Kebocoran Data Pribadi Terus Terjadi, UU Perlindungan Tak Kunjung Rampung
JAKARTA, MEDIAINI.COM – Kasus kebocoran data penduduk membuat resah. Dimulai dari dugaan bocornya data aplikasi Electronic Health Alert Card (E-HAC), yang diperkirakan berdampak pada 1,3 juta pengguna aplikasi tersebut. Tak lama berselang, publik kembali dikejutkan oleh kabar data vaksinasi Presiden Joko Widodo yang diakses warganet di aplikasi Pedulilindungi.
Meskipun ini menjadi kasus kebocoran data kesekian kalinya, payung hukum perlindungan data pribadi tak kunjung disahkan. Rancangan Undang-undang Perlindungan Data Pribadi (RUU PDP) yang sebelumnya ditargetkan rampung setelah lebaran atau sekitar bulan Mei 2021, masih belum diundangkan.
Pada Juni lalu, pembahasan RUU PDP kembali diperpanjang untuk yang kedua kali. Anggota Komisi I DPR RI dari Fraksi PKS, Sukamta, mengatakan pembahasan RUU PDP masih terhambat karena Menteri Komunikasi dan Informatika (Kemkominfo) Johnny G Plate belum mau bergerak. Menurut Sukamta, salah satu poin yang masih dibahas adalah mengenai otoritas pengawas dari lembaga pengawas data pribadi.
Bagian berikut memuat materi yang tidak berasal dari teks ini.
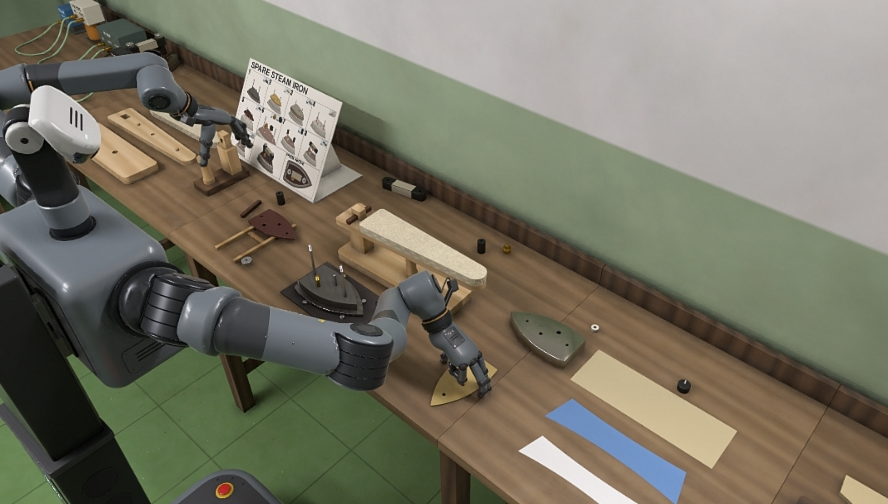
Hal senada diungkapkan Ketua Panitia (Panja) RUU PDP DPR Abdul Kharis Almasyahri. Politisi Partai PKS itu mengatakan, pemerintah tidak konsisten dengan kesepakatan awal yang dibuat dengan DPR. Saat awal pembahasan dalam rapat yang dilakukan pada Juli lalu, Komisi I DPR dan pemerintah sejatinya sepakat untuk membentuk lembaga pengawas yang bertanggung jawab langsung kepada presiden.
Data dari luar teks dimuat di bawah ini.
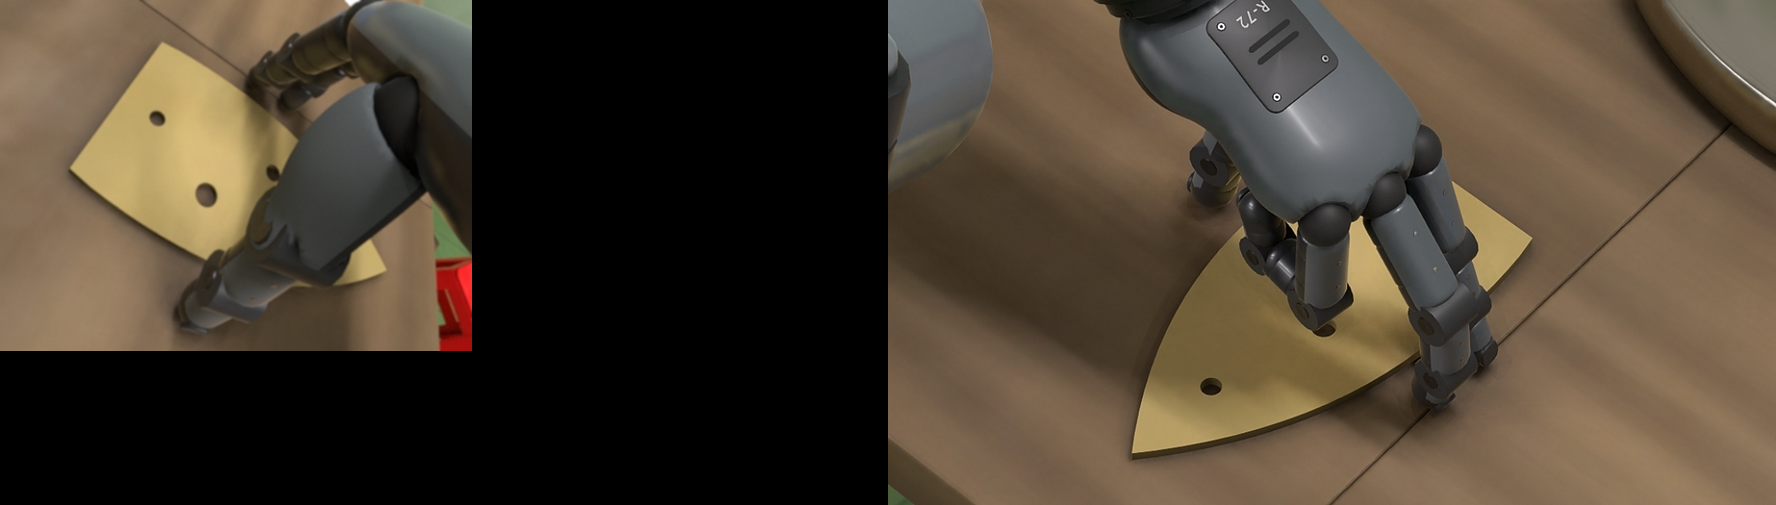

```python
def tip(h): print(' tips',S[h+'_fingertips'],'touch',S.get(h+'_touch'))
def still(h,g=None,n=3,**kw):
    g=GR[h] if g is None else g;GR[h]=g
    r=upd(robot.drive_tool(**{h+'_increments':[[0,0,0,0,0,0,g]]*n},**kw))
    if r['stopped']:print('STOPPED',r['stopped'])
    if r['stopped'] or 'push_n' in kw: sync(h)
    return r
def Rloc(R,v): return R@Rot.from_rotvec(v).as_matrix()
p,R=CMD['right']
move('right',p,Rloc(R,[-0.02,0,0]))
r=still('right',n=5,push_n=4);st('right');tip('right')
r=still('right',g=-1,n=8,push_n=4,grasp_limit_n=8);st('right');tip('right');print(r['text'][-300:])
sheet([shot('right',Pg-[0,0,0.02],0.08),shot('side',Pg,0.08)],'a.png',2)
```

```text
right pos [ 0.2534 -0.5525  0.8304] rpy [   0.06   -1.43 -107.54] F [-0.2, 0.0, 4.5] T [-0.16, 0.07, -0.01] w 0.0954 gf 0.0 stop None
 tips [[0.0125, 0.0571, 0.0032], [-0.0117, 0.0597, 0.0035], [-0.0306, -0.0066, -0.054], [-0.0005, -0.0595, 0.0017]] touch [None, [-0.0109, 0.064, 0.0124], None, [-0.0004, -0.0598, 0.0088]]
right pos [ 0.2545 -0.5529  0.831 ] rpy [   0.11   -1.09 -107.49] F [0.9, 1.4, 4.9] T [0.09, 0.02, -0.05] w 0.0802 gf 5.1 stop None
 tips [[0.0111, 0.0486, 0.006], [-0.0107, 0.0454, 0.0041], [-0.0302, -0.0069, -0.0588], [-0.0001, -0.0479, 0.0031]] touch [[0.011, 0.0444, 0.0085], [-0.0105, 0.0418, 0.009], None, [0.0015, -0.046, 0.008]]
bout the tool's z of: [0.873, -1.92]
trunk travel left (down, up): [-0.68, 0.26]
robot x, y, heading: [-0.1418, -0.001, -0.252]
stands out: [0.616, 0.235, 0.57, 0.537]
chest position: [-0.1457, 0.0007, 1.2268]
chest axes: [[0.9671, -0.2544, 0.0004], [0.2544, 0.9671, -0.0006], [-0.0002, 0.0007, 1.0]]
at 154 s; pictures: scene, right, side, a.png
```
Kebocoran Data di Indonesia, Keamaanan Siber Kalah dari Malaysia dan Filipinda
Kondisi keamanan siber di Indonesia tergolong lemah. Ini tercermin dari rentetan kasus kebocoran data penduduk yang terjadi berulang kali dalam beberapa waktu terakhir. Data yang dirilis National Cyber Security Index (NCSI) menyebut Indonesia berada pada peringkat 77 dari 160 negara di dunia soal keamanan siber nasional. Indonesia memiliki skor 38,96, yang berarti jauh di bawah sejumlah negara tetangga Asia Tenggara lainnya.
Singapura tercatat berada di posisi ke-16 dengan skor indeks sebesar 80,52 dan menjadi negara Asia Tenggara paling aman soal keamanan siber, bahkan lebih unggul dari Amerika Serikat yang ada di posisi 17. Kemudian, Malaysia berada di posisi ke-22 dengan skor keamanan siber 72,73. Thailand di posisi 32 dengan skor 63,64 dan Thailand di peringkat 71 dengan perolehan skor indeks keamanan 42,86. Beberapa negara Asia tenggara lainnya yang berada di bawah peringkat keamanan siber Indonesia adalah Vietnam pada peringkat 80 dunia, Brunei Darussalam peringkat 84, dan Myanmar peringkat 139.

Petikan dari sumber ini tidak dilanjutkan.